Interestingly, the 10.7-kb and the 5.5-kb deletions found, respectively, in the left and right ends of the genomes of all VACV strains [5] as well as in the Mulford 1902 strain [4] are also found partially or completely in the VK01 and VK8 genomes in the left and right ends, respectively. However, those deletions are not found in VK5, VK12 (only the right deletion is found), and VK2 (only the left deletion is found). In fact, the VK05 genome has the same genome structure (Fig. 2) and the highest identity to HSPV-MNR-76 across the whole genome, representing a true HSPV strain (Table 1). So far, MNR-76, isolated from Mongolian horses in 1976, and MNR, a synthetic recombinant horsepox virus, are the only extant strains of HSPV [5, 13].

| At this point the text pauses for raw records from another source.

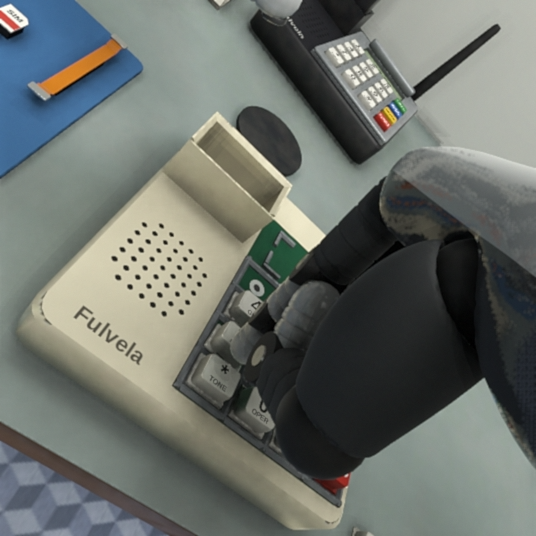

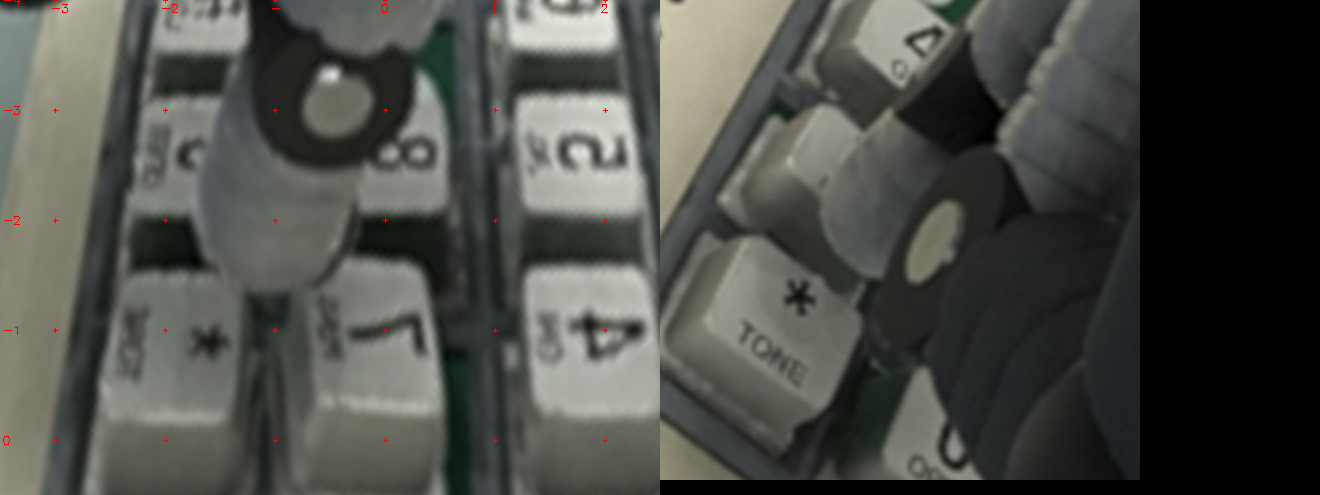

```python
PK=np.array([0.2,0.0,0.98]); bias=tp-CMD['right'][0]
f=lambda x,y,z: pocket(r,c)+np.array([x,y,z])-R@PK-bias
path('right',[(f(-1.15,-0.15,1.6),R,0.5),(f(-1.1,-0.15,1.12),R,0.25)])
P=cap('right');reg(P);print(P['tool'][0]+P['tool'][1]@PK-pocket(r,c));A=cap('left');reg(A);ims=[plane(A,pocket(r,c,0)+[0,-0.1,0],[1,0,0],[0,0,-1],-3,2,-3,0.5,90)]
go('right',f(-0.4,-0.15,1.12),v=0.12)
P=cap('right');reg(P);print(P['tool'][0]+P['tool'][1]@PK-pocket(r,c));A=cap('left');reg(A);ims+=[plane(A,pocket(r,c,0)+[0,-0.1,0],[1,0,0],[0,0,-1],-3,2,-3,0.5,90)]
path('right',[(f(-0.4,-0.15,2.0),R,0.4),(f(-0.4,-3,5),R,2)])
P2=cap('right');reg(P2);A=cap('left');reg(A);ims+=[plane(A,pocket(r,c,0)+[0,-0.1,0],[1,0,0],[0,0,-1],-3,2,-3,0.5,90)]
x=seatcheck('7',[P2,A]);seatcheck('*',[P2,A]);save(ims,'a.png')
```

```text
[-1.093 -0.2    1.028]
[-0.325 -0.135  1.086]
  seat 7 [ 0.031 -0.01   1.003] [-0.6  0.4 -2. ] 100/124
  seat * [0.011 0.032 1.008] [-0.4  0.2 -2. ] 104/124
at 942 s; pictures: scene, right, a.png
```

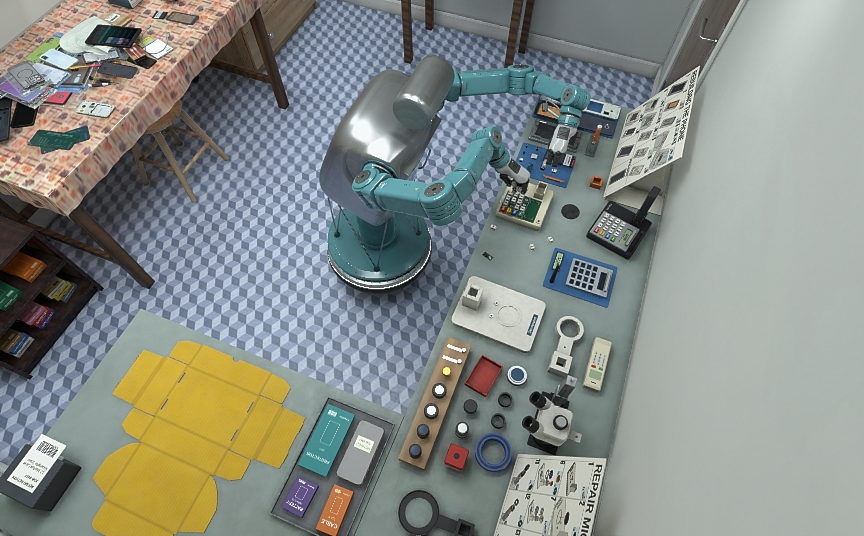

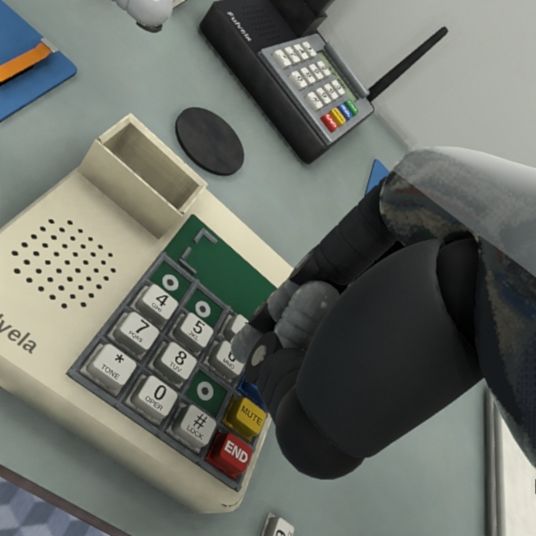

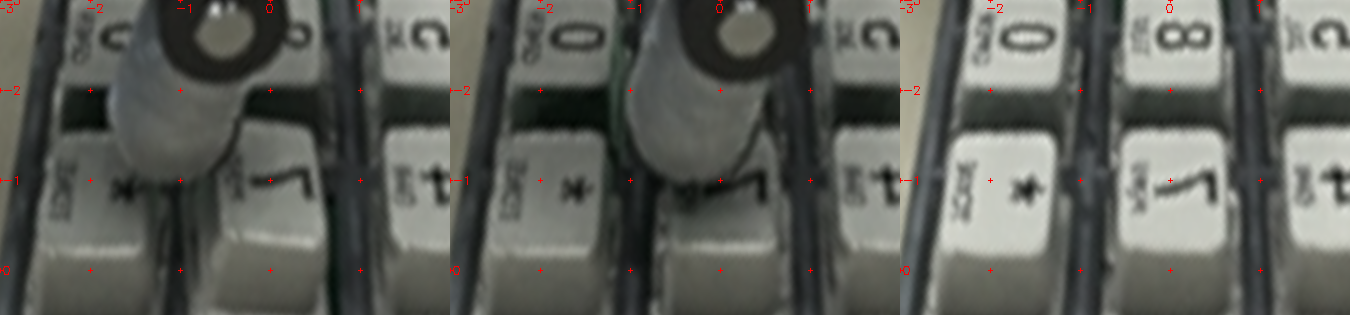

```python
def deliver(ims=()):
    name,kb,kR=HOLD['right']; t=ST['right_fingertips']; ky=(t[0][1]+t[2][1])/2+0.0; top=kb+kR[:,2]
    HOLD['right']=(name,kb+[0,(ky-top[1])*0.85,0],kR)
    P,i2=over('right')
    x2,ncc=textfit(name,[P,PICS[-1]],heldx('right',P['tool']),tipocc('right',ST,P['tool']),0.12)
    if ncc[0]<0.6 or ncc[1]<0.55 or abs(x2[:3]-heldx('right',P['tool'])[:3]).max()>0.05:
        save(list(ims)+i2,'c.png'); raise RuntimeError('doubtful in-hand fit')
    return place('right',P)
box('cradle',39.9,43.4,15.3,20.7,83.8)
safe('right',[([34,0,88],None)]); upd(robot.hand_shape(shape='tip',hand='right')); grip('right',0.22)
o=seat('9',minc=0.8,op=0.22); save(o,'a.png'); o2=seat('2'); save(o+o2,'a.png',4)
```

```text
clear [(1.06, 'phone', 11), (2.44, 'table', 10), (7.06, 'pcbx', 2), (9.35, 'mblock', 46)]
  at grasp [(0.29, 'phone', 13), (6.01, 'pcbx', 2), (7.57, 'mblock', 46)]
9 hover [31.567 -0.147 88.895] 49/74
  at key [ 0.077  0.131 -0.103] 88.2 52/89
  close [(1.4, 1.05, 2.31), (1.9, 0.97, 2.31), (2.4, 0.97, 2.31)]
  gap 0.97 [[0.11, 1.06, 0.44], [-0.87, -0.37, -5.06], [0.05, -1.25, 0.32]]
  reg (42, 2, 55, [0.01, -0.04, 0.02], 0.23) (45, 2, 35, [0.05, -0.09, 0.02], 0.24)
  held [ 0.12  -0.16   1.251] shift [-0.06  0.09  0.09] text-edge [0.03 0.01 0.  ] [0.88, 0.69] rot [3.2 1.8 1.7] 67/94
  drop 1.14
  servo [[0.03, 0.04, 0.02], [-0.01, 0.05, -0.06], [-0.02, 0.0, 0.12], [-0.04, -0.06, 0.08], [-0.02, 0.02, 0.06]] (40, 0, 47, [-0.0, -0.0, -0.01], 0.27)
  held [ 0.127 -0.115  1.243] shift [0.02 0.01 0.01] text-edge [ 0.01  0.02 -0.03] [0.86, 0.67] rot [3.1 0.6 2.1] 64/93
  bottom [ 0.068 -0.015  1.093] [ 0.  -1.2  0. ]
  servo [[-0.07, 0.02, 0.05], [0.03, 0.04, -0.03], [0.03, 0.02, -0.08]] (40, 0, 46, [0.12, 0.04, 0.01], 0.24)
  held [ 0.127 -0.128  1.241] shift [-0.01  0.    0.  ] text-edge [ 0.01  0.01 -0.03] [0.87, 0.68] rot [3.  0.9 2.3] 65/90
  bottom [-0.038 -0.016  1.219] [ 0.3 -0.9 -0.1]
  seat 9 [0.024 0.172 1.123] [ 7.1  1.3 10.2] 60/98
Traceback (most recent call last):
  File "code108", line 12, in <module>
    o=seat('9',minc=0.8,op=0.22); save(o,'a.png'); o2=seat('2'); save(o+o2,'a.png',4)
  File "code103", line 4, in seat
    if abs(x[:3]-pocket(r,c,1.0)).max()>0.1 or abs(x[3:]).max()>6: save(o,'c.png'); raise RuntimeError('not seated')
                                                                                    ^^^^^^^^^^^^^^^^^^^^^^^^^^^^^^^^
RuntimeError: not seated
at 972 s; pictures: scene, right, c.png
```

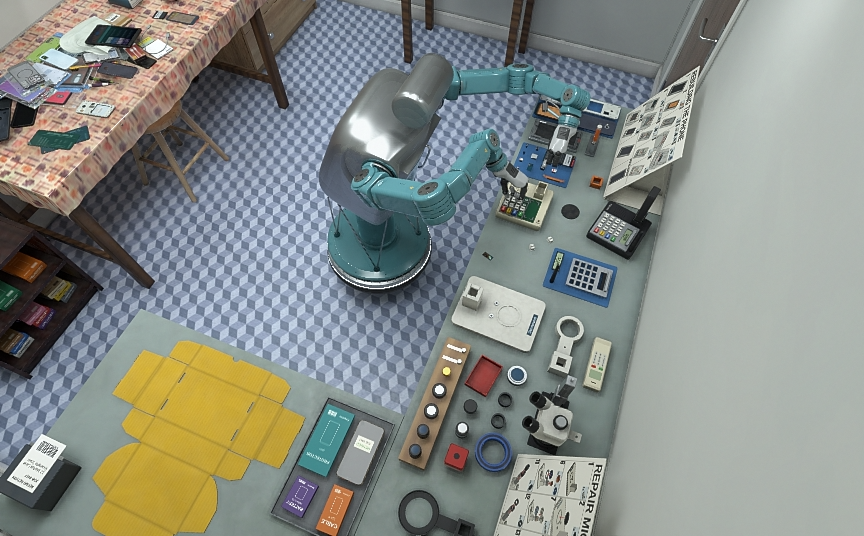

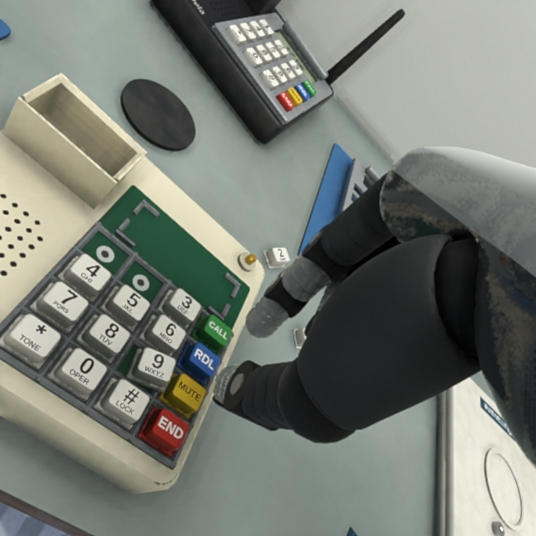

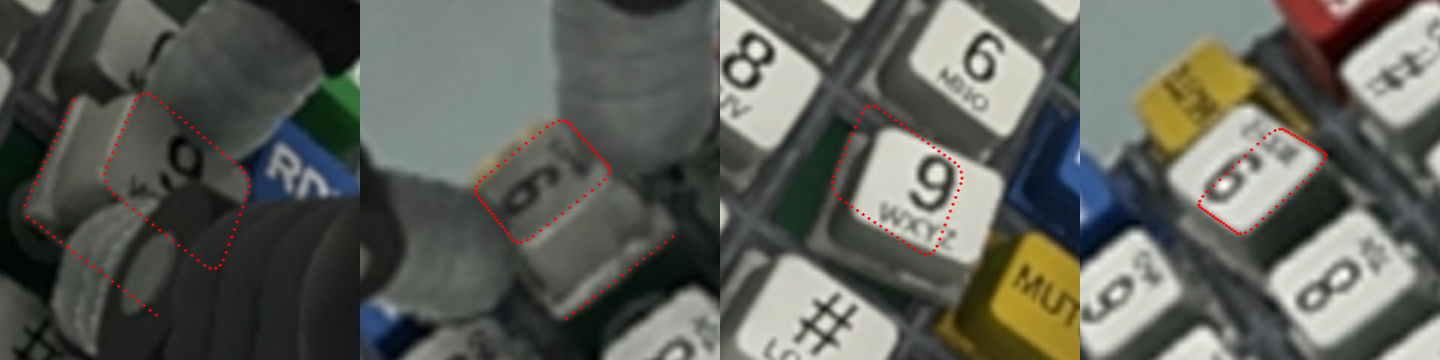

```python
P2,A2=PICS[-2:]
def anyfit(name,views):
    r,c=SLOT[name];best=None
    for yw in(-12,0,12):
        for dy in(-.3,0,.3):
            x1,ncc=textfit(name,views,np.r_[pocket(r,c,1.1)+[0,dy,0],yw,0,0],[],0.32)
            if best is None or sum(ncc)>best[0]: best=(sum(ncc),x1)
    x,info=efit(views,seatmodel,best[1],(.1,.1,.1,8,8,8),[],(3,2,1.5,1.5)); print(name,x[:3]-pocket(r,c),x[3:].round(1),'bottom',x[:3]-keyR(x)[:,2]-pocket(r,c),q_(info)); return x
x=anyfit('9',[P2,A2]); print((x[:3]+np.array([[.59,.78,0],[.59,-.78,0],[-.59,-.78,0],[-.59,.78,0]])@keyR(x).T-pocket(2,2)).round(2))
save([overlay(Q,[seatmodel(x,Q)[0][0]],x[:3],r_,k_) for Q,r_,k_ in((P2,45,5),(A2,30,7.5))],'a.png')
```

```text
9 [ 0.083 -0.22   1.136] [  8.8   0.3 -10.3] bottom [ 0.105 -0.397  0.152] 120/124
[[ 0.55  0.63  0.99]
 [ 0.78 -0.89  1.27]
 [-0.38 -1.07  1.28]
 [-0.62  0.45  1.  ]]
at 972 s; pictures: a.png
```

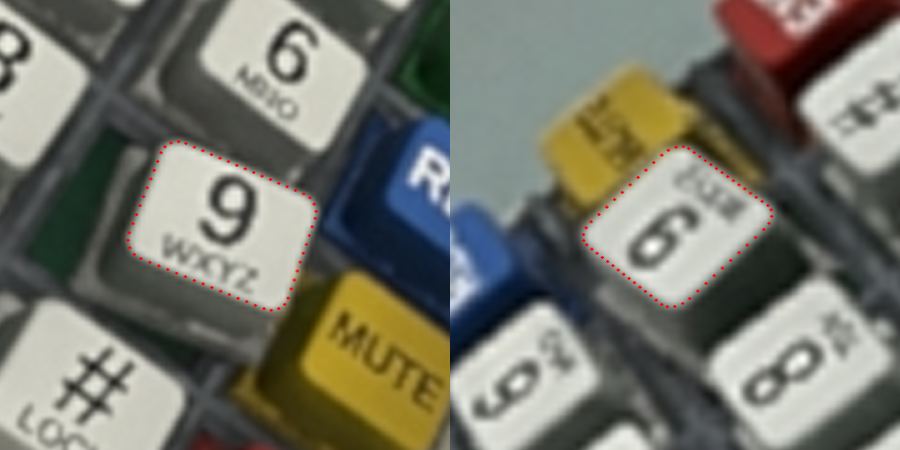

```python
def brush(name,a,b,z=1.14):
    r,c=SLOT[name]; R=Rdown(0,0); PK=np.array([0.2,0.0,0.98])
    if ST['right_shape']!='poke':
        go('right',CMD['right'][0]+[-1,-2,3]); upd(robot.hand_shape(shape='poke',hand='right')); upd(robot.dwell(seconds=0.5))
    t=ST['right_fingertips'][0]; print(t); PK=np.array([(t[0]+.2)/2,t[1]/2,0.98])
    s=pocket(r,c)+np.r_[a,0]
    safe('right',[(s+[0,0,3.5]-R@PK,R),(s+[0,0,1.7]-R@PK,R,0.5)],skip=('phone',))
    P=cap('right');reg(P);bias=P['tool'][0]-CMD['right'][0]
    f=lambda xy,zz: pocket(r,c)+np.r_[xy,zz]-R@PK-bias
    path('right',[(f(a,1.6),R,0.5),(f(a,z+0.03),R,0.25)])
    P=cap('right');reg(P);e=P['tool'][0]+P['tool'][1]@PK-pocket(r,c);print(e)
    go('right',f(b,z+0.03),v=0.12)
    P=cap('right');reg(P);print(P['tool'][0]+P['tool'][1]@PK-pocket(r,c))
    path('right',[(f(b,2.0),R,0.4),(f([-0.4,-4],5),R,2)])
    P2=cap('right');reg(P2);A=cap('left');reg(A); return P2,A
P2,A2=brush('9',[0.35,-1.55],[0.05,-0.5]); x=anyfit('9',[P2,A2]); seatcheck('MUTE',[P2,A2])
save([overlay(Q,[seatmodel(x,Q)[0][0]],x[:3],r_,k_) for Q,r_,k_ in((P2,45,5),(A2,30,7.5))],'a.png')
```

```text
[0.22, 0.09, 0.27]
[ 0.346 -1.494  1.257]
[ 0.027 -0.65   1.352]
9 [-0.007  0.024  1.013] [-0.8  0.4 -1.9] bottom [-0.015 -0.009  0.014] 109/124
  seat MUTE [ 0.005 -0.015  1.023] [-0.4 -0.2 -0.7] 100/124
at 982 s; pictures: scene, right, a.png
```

VK08 genome is very similar to VK01, except for the absence of the 14.2-kb insertion (Fig. 2a, insert). VK02 genome has a 15-kb deletion near the very left end of the genome (Fig. 2a), resulting in the shortest ITRs in the VACV lineage (Table 1).

In conclusion, the re-assembly of the five VK genomes exposes the complex genetic diversity of the old smallpox vaccine genomes. We present evidence of the contemporaneous use of HSPV and HSPV-related viruses as the smallpox vaccine in the nineteenth century. The results also reveal that HSPV-related vaccines had been used in the USA at least 36 years before the Mulford 1902 strain. In the nineteenth century, vaccine seeds were constantly imported from Europe for smallpox vaccine production in the USA. Therefore, it is likely that HSPV and HSPV-related viruses were repeatedly introduced in the USA at that time and that similar vaccines were also manufactured and used in Europe in the nineteenth century [14].